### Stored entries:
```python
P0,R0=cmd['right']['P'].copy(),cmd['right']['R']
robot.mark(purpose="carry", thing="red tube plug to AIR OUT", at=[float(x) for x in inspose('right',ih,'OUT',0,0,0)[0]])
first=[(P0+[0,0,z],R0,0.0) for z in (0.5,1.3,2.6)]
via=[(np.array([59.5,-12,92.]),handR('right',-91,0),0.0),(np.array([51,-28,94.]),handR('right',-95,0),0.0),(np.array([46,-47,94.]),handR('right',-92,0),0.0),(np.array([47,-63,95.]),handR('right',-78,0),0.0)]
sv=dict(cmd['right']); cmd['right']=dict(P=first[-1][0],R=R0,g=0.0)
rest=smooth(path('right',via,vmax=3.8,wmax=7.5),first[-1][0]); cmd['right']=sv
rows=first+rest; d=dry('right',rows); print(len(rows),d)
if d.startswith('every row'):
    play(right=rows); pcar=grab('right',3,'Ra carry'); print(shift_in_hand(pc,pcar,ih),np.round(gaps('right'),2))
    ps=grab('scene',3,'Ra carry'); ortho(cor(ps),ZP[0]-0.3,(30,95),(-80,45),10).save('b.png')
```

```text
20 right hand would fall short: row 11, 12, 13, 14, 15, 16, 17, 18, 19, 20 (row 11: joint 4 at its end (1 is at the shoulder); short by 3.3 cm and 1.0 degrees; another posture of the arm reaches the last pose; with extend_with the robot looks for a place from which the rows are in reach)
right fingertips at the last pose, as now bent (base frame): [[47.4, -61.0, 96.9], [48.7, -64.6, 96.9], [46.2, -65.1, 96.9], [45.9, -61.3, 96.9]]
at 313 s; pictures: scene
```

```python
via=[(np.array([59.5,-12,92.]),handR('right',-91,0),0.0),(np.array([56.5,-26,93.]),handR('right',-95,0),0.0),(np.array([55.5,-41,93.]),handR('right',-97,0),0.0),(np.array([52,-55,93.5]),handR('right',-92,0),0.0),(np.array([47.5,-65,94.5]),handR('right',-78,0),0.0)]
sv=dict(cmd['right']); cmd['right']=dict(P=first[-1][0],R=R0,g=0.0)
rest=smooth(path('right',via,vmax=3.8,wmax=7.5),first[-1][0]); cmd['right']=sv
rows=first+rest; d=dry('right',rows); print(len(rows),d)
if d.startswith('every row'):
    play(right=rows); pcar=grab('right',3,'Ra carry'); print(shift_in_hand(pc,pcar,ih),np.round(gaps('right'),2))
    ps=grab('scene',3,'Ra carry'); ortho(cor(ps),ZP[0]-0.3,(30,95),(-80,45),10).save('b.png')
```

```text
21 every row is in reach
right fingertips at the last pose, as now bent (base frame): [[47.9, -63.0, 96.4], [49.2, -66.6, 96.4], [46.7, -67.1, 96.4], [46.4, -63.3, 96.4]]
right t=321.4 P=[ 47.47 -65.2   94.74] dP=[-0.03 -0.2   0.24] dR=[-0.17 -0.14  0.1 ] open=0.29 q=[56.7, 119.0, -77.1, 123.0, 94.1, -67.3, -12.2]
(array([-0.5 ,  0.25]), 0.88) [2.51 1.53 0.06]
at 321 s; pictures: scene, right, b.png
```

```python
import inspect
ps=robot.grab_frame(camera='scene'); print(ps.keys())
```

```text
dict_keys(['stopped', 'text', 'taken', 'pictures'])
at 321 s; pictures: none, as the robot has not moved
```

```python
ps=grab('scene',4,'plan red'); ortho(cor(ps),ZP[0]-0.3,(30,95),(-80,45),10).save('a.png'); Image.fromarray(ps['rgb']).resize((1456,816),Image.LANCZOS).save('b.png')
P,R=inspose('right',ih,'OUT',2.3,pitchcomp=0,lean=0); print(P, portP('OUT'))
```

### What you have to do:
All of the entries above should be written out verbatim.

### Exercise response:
```python
P0,R0=cmd['right']['P'].copy(),cmd['right']['R']
robot.mark(purpose="carry", thing="red tube plug to AIR OUT", at=[float(x) for x in inspose('right',ih,'OUT',0,0,0)[0]])
first=[(P0+[0,0,z],R0,0.0) for z in (0.5,1.3,2.6)]
via=[(np.array([59.5,-12,92.]),handR('right',-91,0),0.0),(np.array([51,-28,94.]),handR('right',-95,0),0.0),(np.array([46,-47,94.]),handR('right',-92,0),0.0),(np.array([47,-63,95.]),handR('right',-78,0),0.0)]
sv=dict(cmd['right']); cmd['right']=dict(P=first[-1][0],R=R0,g=0.0)
rest=smooth(path('right',via,vmax=3.8,wmax=7.5),first[-1][0]); cmd['right']=sv
rows=first+rest; d=dry('right',rows); print(len(rows),d)
if d.startswith('every row'):
    play(right=rows); pcar=grab('right',3,'Ra carry'); print(shift_in_hand(pc,pcar,ih),np.round(gaps('right'),2))
    ps=grab('scene',3,'Ra carry'); ortho(cor(ps),ZP[0]-0.3,(30,95),(-80,45),10).save('b.png')
```

```text
20 right hand would fall short: row 11, 12, 13, 14, 15, 16, 17, 18, 19, 20 (row 11: joint 4 at its end (1 is at the shoulder); short by 3.3 cm and 1.0 degrees; another posture of the arm reaches the last pose; with extend_with the robot looks for a place from which the rows are in reach)
right fingertips at the last pose, as now bent (base frame): [[47.4, -61.0, 96.9], [48.7, -64.6, 96.9], [46.2, -65.1, 96.9], [45.9, -61.3, 96.9]]
at 313 s; pictures: scene
```

```python
via=[(np.array([59.5,-12,92.]),handR('right',-91,0),0.0),(np.array([56.5,-26,93.]),handR('right',-95,0),0.0),(np.array([55.5,-41,93.]),handR('right',-97,0),0.0),(np.array([52,-55,93.5]),handR('right',-92,0),0.0),(np.array([47.5,-65,94.5]),handR('right',-78,0),0.0)]
sv=dict(cmd['right']); cmd['right']=dict(P=first[-1][0],R=R0,g=0.0)
rest=smooth(path('right',via,vmax=3.8,wmax=7.5),first[-1][0]); cmd['right']=sv
rows=first+rest; d=dry('right',rows); print(len(rows),d)
if d.startswith('every row'):
    play(right=rows); pcar=grab('right',3,'Ra carry'); print(shift_in_hand(pc,pcar,ih),np.round(gaps('right'),2))
    ps=grab('scene',3,'Ra carry'); ortho(cor(ps),ZP[0]-0.3,(30,95),(-80,45),10).save('b.png')
```

```text
21 every row is in reach
right fingertips at the last pose, as now bent (base frame): [[47.9, -63.0, 96.4], [49.2, -66.6, 96.4], [46.7, -67.1, 96.4], [46.4, -63.3, 96.4]]
right t=321.4 P=[ 47.47 -65.2   94.74] dP=[-0.03 -0.2   0.24] dR=[-0.17 -0.14  0.1 ] open=0.29 q=[56.7, 119.0, -77.1, 123.0, 94.1, -67.3, -12.2]
(array([-0.5 ,  0.25]), 0.88) [2.51 1.53 0.06]
at 321 s; pictures: scene, right, b.png
```

```python
import inspect
ps=robot.grab_frame(camera='scene'); print(ps.keys())
```

```text
dict_keys(['stopped', 'text', 'taken', 'pictures'])
at 321 s; pictures: none, as the robot has not moved
```

```python
ps=grab('scene',4,'plan red'); ortho(cor(ps),ZP[0]-0.3,(30,95),(-80,45),10).save('a.png'); Image.fromarray(ps['rgb']).resize((1456,816),Image.LANCZOS).save('b.png')
P,R=inspose('right',ih,'OUT',2.3,pitchcomp=0,lean=0); print(P, portP('OUT'))
```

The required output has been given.